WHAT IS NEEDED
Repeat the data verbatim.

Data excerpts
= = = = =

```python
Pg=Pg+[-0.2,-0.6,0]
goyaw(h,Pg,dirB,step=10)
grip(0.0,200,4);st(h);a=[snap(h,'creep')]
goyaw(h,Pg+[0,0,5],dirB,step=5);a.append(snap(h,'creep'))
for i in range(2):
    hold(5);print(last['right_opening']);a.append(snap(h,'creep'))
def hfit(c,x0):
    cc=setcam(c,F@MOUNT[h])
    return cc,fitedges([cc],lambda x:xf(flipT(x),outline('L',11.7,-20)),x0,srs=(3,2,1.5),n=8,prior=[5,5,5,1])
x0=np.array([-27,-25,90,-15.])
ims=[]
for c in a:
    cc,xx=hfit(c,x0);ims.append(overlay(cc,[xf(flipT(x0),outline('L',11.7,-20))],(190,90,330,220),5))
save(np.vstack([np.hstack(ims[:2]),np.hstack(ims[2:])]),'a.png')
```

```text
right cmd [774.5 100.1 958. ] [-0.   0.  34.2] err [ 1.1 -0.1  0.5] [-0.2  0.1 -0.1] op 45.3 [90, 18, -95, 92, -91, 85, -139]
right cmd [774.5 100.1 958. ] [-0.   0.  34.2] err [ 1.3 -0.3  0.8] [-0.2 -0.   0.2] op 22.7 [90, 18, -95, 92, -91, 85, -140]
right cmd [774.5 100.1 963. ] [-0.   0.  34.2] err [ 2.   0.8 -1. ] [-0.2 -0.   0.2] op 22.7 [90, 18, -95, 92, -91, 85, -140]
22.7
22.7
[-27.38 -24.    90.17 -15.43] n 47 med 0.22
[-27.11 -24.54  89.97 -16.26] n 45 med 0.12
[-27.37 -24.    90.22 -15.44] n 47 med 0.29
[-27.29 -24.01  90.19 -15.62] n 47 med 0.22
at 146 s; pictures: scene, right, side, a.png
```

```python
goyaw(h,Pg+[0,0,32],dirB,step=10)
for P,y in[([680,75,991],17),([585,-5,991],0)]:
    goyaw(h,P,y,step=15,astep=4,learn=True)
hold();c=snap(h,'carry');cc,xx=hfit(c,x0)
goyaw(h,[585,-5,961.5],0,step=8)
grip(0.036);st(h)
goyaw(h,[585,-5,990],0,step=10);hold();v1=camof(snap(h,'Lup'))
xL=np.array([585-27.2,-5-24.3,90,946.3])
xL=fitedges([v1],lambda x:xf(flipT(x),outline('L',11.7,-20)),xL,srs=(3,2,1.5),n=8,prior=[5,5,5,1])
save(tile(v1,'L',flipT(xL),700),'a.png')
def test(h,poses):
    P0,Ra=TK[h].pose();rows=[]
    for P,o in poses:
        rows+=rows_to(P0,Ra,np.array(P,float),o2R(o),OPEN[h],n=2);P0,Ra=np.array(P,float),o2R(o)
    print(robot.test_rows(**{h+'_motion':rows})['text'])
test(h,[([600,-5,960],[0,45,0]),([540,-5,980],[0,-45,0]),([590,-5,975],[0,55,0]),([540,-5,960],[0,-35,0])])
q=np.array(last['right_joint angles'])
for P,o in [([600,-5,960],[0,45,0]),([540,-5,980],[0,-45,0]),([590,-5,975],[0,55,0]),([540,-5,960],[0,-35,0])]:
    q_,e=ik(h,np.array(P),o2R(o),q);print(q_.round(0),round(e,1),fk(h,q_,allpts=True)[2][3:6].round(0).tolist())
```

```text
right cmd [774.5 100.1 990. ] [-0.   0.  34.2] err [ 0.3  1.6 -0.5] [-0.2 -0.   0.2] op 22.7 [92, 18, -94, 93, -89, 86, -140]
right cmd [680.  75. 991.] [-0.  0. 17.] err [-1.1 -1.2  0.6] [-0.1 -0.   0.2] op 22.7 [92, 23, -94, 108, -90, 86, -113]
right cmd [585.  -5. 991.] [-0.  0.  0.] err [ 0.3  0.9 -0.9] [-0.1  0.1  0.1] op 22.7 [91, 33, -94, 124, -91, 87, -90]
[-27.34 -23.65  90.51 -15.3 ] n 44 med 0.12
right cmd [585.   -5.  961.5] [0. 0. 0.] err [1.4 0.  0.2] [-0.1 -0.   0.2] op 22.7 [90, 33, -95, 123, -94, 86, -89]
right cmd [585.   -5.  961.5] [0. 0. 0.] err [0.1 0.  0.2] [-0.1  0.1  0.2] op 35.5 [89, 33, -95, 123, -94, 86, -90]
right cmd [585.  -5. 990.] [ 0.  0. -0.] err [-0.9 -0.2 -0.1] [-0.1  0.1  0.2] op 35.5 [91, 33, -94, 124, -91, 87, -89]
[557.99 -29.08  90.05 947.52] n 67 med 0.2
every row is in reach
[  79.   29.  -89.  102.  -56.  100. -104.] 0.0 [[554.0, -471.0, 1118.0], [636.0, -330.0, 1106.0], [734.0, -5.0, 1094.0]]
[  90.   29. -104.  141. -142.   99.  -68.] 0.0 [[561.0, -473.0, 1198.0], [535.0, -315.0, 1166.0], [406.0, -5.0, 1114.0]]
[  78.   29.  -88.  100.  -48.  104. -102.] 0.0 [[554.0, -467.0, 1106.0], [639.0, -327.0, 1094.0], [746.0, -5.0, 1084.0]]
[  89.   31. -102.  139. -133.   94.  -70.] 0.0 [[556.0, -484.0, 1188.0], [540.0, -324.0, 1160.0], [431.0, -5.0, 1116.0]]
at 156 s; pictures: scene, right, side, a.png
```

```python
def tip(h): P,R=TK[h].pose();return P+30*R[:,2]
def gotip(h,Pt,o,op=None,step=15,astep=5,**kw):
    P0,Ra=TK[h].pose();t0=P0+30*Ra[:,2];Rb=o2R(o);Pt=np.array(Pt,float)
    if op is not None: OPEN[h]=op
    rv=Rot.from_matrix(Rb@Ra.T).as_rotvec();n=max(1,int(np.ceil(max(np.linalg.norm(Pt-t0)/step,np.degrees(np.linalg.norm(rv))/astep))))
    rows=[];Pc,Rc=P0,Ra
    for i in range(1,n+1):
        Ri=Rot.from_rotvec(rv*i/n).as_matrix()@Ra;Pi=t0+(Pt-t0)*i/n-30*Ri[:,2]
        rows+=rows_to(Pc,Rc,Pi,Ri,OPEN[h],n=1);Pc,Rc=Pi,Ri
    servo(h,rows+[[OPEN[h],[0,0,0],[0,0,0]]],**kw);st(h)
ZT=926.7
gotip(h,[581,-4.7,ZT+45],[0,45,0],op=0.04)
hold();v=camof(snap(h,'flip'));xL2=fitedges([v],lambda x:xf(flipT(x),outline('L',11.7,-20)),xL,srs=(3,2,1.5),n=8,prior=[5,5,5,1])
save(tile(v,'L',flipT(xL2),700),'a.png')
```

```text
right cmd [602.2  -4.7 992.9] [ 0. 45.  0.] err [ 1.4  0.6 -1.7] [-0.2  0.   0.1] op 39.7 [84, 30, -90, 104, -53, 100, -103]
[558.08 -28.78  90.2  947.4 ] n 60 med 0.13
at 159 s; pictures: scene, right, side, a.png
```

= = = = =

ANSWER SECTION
```python
Pg=Pg+[-0.2,-0.6,0]
goyaw(h,Pg,dirB,step=10)
grip(0.0,200,4);st(h);a=[snap(h,'creep')]
goyaw(h,Pg+[0,0,5],dirB,step=5);a.append(snap(h,'creep'))
for i in range(2):
    hold(5);print(last['right_opening']);a.append(snap(h,'creep'))
def hfit(c,x0):
    cc=setcam(c,F@MOUNT[h])
    return cc,fitedges([cc],lambda x:xf(flipT(x),outline('L',11.7,-20)),x0,srs=(3,2,1.5),n=8,prior=[5,5,5,1])
x0=np.array([-27,-25,90,-15.])
ims=[]
for c in a:
    cc,xx=hfit(c,x0);ims.append(overlay(cc,[xf(flipT(x0),outline('L',11.7,-20))],(190,90,330,220),5))
save(np.vstack([np.hstack(ims[:2]),np.hstack(ims[2:])]),'a.png')
```

```text
right cmd [774.5 100.1 958. ] [-0.   0.  34.2] err [ 1.1 -0.1  0.5] [-0.2  0.1 -0.1] op 45.3 [90, 18, -95, 92, -91, 85, -139]
right cmd [774.5 100.1 958. ] [-0.   0.  34.2] err [ 1.3 -0.3  0.8] [-0.2 -0.   0.2] op 22.7 [90, 18, -95, 92, -91, 85, -140]
right cmd [774.5 100.1 963. ] [-0.   0.  34.2] err [ 2.   0.8 -1. ] [-0.2 -0.   0.2] op 22.7 [90, 18, -95, 92, -91, 85, -140]
22.7
22.7
[-27.38 -24.    90.17 -15.43] n 47 med 0.22
[-27.11 -24.54  89.97 -16.26] n 45 med 0.12
[-27.37 -24.    90.22 -15.44] n 47 med 0.29
[-27.29 -24.01  90.19 -15.62] n 47 med 0.22
at 146 s; pictures: scene, right, side, a.png
```

```python
goyaw(h,Pg+[0,0,32],dirB,step=10)
for P,y in[([680,75,991],17),([585,-5,991],0)]:
    goyaw(h,P,y,step=15,astep=4,learn=True)
hold();c=snap(h,'carry');cc,xx=hfit(c,x0)
goyaw(h,[585,-5,961.5],0,step=8)
grip(0.036);st(h)
goyaw(h,[585,-5,990],0,step=10);hold();v1=camof(snap(h,'Lup'))
xL=np.array([585-27.2,-5-24.3,90,946.3])
xL=fitedges([v1],lambda x:xf(flipT(x),outline('L',11.7,-20)),xL,srs=(3,2,1.5),n=8,prior=[5,5,5,1])
save(tile(v1,'L',flipT(xL),700),'a.png')
def test(h,poses):
    P0,Ra=TK[h].pose();rows=[]
    for P,o in poses:
        rows+=rows_to(P0,Ra,np.array(P,float),o2R(o),OPEN[h],n=2);P0,Ra=np.array(P,float),o2R(o)
    print(robot.test_rows(**{h+'_motion':rows})['text'])
test(h,[([600,-5,960],[0,45,0]),([540,-5,980],[0,-45,0]),([590,-5,975],[0,55,0]),([540,-5,960],[0,-35,0])])
q=np.array(last['right_joint angles'])
for P,o in [([600,-5,960],[0,45,0]),([540,-5,980],[0,-45,0]),([590,-5,975],[0,55,0]),([540,-5,960],[0,-35,0])]:
    q_,e=ik(h,np.array(P),o2R(o),q);print(q_.round(0),round(e,1),fk(h,q_,allpts=True)[2][3:6].round(0).tolist())
```

```text
right cmd [774.5 100.1 990. ] [-0.   0.  34.2] err [ 0.3  1.6 -0.5] [-0.2 -0.   0.2] op 22.7 [92, 18, -94, 93, -89, 86, -140]
right cmd [680.  75. 991.] [-0.  0. 17.] err [-1.1 -1.2  0.6] [-0.1 -0.   0.2] op 22.7 [92, 23, -94, 108, -90, 86, -113]
right cmd [585.  -5. 991.] [-0.  0.  0.] err [ 0.3  0.9 -0.9] [-0.1  0.1  0.1] op 22.7 [91, 33, -94, 124, -91, 87, -90]
[-27.34 -23.65  90.51 -15.3 ] n 44 med 0.12
right cmd [585.   -5.  961.5] [0. 0. 0.] err [1.4 0.  0.2] [-0.1 -0.   0.2] op 22.7 [90, 33, -95, 123, -94, 86, -89]
right cmd [585.   -5.  961.5] [0. 0. 0.] err [0.1 0.  0.2] [-0.1  0.1  0.2] op 35.5 [89, 33, -95, 123, -94, 86, -90]
right cmd [585.  -5. 990.] [ 0.  0. -0.] err [-0.9 -0.2 -0.1] [-0.1  0.1  0.2] op 35.5 [91, 33, -94, 124, -91, 87, -89]
[557.99 -29.08  90.05 947.52] n 67 med 0.2
every row is in reach
[  79.   29.  -89.  102.  -56.  100. -104.] 0.0 [[554.0, -471.0, 1118.0], [636.0, -330.0, 1106.0], [734.0, -5.0, 1094.0]]
[  90.   29. -104.  141. -142.   99.  -68.] 0.0 [[561.0, -473.0, 1198.0], [535.0, -315.0, 1166.0], [406.0, -5.0, 1114.0]]
[  78.   29.  -88.  100.  -48.  104. -102.] 0.0 [[554.0, -467.0, 1106.0], [639.0, -327.0, 1094.0], [746.0, -5.0, 1084.0]]
[  89.   31. -102.  139. -133.   94.  -70.] 0.0 [[556.0, -484.0, 1188.0], [540.0, -324.0, 1160.0], [431.0, -5.0, 1116.0]]
at 156 s; pictures: scene, right, side, a.png
```

```python
def tip(h): P,R=TK[h].pose();return P+30*R[:,2]
def gotip(h,Pt,o,op=None,step=15,astep=5,**kw):
    P0,Ra=TK[h].pose();t0=P0+30*Ra[:,2];Rb=o2R(o);Pt=np.array(Pt,float)
    if op is not None: OPEN[h]=op
    rv=Rot.from_matrix(Rb@Ra.T).as_rotvec();n=max(1,int(np.ceil(max(np.linalg.norm(Pt-t0)/step,np.degrees(np.linalg.norm(rv))/astep))))
    rows=[];Pc,Rc=P0,Ra
    for i in range(1,n+1):
        Ri=Rot.from_rotvec(rv*i/n).as_matrix()@Ra;Pi=t0+(Pt-t0)*i/n-30*Ri[:,2]
        rows+=rows_to(Pc,Rc,Pi,Ri,OPEN[h],n=1);Pc,Rc=Pi,Ri
    servo(h,rows+[[OPEN[h],[0,0,0],[0,0,0]]],**kw);st(h)
ZT=926.7
gotip(h,[581,-4.7,ZT+45],[0,45,0],op=0.04)
hold();v=camof(snap(h,'flip'));xL2=fitedges([v],lambda x:xf(flipT(x),outline('L',11.7,-20)),xL,srs=(3,2,1.5),n=8,prior=[5,5,5,1])
save(tile(v,'L',flipT(xL2),700),'a.png')
```

```text
right cmd [602.2  -4.7 992.9] [ 0. 45.  0.] err [ 1.4  0.6 -1.7] [-0.2  0.   0.1] op 39.7 [84, 30, -90, 104, -53, 100, -103]
[558.08 -28.78  90.2  947.4 ] n 60 med 0.13
at 159 s; pictures: scene, right, side, a.png
```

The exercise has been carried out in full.